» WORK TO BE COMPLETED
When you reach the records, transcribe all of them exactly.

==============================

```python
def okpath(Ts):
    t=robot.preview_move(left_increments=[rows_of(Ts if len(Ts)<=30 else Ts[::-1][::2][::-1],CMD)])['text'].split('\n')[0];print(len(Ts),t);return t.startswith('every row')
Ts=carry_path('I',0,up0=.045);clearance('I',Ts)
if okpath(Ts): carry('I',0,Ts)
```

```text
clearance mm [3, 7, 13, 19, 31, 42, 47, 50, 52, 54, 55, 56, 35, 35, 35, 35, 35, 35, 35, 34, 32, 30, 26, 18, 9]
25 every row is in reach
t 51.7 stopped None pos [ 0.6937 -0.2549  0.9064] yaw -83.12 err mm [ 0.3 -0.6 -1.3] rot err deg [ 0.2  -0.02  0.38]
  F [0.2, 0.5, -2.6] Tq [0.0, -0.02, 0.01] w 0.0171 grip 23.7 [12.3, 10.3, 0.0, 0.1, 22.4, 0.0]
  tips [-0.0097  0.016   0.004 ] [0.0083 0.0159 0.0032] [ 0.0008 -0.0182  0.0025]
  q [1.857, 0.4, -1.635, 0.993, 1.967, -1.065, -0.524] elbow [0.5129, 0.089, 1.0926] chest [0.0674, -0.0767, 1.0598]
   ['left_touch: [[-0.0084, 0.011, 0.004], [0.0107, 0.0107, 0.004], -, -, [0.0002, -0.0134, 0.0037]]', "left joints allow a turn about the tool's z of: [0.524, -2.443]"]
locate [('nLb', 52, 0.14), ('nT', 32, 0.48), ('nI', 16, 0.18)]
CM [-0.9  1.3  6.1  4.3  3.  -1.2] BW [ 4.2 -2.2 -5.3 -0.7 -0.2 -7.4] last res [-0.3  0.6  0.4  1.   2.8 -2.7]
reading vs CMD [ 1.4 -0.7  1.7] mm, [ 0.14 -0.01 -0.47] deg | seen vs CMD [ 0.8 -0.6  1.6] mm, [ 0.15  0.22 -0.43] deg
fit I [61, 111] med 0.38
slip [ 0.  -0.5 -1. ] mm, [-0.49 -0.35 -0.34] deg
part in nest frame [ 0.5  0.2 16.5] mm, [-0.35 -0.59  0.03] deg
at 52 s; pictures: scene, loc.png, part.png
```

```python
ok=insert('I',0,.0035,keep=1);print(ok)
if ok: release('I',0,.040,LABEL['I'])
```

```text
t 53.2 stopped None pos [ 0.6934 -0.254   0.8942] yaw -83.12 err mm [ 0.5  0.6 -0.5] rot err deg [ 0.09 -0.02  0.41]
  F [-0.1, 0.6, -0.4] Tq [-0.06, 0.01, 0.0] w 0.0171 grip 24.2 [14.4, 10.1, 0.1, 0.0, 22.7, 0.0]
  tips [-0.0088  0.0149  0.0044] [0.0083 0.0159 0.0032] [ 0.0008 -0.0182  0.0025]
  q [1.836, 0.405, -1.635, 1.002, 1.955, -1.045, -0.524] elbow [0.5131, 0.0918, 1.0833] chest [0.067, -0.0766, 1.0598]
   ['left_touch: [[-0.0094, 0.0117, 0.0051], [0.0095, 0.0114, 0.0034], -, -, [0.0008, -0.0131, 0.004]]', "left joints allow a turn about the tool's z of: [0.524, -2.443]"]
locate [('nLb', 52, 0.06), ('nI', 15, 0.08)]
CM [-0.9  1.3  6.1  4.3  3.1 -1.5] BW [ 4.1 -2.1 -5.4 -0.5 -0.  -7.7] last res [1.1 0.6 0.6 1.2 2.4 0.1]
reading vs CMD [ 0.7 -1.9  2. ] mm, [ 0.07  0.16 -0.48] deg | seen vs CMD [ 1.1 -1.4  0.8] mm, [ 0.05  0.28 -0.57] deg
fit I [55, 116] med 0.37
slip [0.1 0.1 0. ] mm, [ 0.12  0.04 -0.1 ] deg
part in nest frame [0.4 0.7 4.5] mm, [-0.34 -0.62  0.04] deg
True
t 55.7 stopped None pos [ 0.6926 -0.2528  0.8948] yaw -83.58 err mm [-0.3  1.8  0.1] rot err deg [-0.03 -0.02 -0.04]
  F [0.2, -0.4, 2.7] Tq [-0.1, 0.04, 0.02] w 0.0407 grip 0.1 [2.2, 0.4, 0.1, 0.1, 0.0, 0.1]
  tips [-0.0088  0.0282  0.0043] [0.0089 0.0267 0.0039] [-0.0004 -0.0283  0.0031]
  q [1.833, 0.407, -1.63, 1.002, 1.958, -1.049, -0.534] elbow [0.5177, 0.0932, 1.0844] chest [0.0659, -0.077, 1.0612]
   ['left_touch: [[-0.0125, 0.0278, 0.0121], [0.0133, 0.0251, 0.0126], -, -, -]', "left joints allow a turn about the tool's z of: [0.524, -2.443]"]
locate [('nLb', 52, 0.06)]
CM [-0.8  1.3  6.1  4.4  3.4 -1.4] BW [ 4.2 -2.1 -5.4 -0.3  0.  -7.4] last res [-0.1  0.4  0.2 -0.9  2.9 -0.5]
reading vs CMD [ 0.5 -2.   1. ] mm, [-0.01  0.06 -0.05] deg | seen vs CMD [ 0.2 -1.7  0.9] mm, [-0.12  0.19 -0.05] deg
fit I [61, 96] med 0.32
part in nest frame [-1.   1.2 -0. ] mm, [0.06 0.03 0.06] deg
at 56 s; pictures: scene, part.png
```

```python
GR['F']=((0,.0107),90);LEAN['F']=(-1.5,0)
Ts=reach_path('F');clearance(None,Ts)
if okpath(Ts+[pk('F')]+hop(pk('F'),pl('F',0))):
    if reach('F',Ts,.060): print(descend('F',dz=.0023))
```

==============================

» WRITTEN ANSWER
```python
def okpath(Ts):
    t=robot.preview_move(left_increments=[rows_of(Ts if len(Ts)<=30 else Ts[::-1][::2][::-1],CMD)])['text'].split('\n')[0];print(len(Ts),t);return t.startswith('every row')
Ts=carry_path('I',0,up0=.045);clearance('I',Ts)
if okpath(Ts): carry('I',0,Ts)
```

```text
clearance mm [3, 7, 13, 19, 31, 42, 47, 50, 52, 54, 55, 56, 35, 35, 35, 35, 35, 35, 35, 34, 32, 30, 26, 18, 9]
25 every row is in reach
t 51.7 stopped None pos [ 0.6937 -0.2549  0.9064] yaw -83.12 err mm [ 0.3 -0.6 -1.3] rot err deg [ 0.2  -0.02  0.38]
  F [0.2, 0.5, -2.6] Tq [0.0, -0.02, 0.01] w 0.0171 grip 23.7 [12.3, 10.3, 0.0, 0.1, 22.4, 0.0]
  tips [-0.0097  0.016   0.004 ] [0.0083 0.0159 0.0032] [ 0.0008 -0.0182  0.0025]
  q [1.857, 0.4, -1.635, 0.993, 1.967, -1.065, -0.524] elbow [0.5129, 0.089, 1.0926] chest [0.0674, -0.0767, 1.0598]
   ['left_touch: [[-0.0084, 0.011, 0.004], [0.0107, 0.0107, 0.004], -, -, [0.0002, -0.0134, 0.0037]]', "left joints allow a turn about the tool's z of: [0.524, -2.443]"]
locate [('nLb', 52, 0.14), ('nT', 32, 0.48), ('nI', 16, 0.18)]
CM [-0.9  1.3  6.1  4.3  3.  -1.2] BW [ 4.2 -2.2 -5.3 -0.7 -0.2 -7.4] last res [-0.3  0.6  0.4  1.   2.8 -2.7]
reading vs CMD [ 1.4 -0.7  1.7] mm, [ 0.14 -0.01 -0.47] deg | seen vs CMD [ 0.8 -0.6  1.6] mm, [ 0.15  0.22 -0.43] deg
fit I [61, 111] med 0.38
slip [ 0.  -0.5 -1. ] mm, [-0.49 -0.35 -0.34] deg
part in nest frame [ 0.5  0.2 16.5] mm, [-0.35 -0.59  0.03] deg
at 52 s; pictures: scene, loc.png, part.png
```

```python
ok=insert('I',0,.0035,keep=1);print(ok)
if ok: release('I',0,.040,LABEL['I'])
```

```text
t 53.2 stopped None pos [ 0.6934 -0.254   0.8942] yaw -83.12 err mm [ 0.5  0.6 -0.5] rot err deg [ 0.09 -0.02  0.41]
  F [-0.1, 0.6, -0.4] Tq [-0.06, 0.01, 0.0] w 0.0171 grip 24.2 [14.4, 10.1, 0.1, 0.0, 22.7, 0.0]
  tips [-0.0088  0.0149  0.0044] [0.0083 0.0159 0.0032] [ 0.0008 -0.0182  0.0025]
  q [1.836, 0.405, -1.635, 1.002, 1.955, -1.045, -0.524] elbow [0.5131, 0.0918, 1.0833] chest [0.067, -0.0766, 1.0598]
   ['left_touch: [[-0.0094, 0.0117, 0.0051], [0.0095, 0.0114, 0.0034], -, -, [0.0008, -0.0131, 0.004]]', "left joints allow a turn about the tool's z of: [0.524, -2.443]"]
locate [('nLb', 52, 0.06), ('nI', 15, 0.08)]
CM [-0.9  1.3  6.1  4.3  3.1 -1.5] BW [ 4.1 -2.1 -5.4 -0.5 -0.  -7.7] last res [1.1 0.6 0.6 1.2 2.4 0.1]
reading vs CMD [ 0.7 -1.9  2. ] mm, [ 0.07  0.16 -0.48] deg | seen vs CMD [ 1.1 -1.4  0.8] mm, [ 0.05  0.28 -0.57] deg
fit I [55, 116] med 0.37
slip [0.1 0.1 0. ] mm, [ 0.12  0.04 -0.1 ] deg
part in nest frame [0.4 0.7 4.5] mm, [-0.34 -0.62  0.04] deg
True
t 55.7 stopped None pos [ 0.6926 -0.2528  0.8948] yaw -83.58 err mm [-0.3  1.8  0.1] rot err deg [-0.03 -0.02 -0.04]
  F [0.2, -0.4, 2.7] Tq [-0.1, 0.04, 0.02] w 0.0407 grip 0.1 [2.2, 0.4, 0.1, 0.1, 0.0, 0.1]
  tips [-0.0088  0.0282  0.0043] [0.0089 0.0267 0.0039] [-0.0004 -0.0283  0.0031]
  q [1.833, 0.407, -1.63, 1.002, 1.958, -1.049, -0.534] elbow [0.5177, 0.0932, 1.0844] chest [0.0659, -0.077, 1.0612]
   ['left_touch: [[-0.0125, 0.0278, 0.0121], [0.0133, 0.0251, 0.0126], -, -, -]', "left joints allow a turn about the tool's z of: [0.524, -2.443]"]
locate [('nLb', 52, 0.06)]
CM [-0.8  1.3  6.1  4.4  3.4 -1.4] BW [ 4.2 -2.1 -5.4 -0.3  0.  -7.4] last res [-0.1  0.4  0.2 -0.9  2.9 -0.5]
reading vs CMD [ 0.5 -2.   1. ] mm, [-0.01  0.06 -0.05] deg | seen vs CMD [ 0.2 -1.7  0.9] mm, [-0.12  0.19 -0.05] deg
fit I [61, 96] med 0.32
part in nest frame [-1.   1.2 -0. ] mm, [0.06 0.03 0.06] deg
at 56 s; pictures: scene, part.png
```

```python
GR['F']=((0,.0107),90);LEAN['F']=(-1.5,0)
Ts=reach_path('F');clearance(None,Ts)
if okpath(Ts+[pk('F')]+hop(pk('F'),pl('F',0))):
    if reach('F',Ts,.060): print(descend('F',dz=.0023))
```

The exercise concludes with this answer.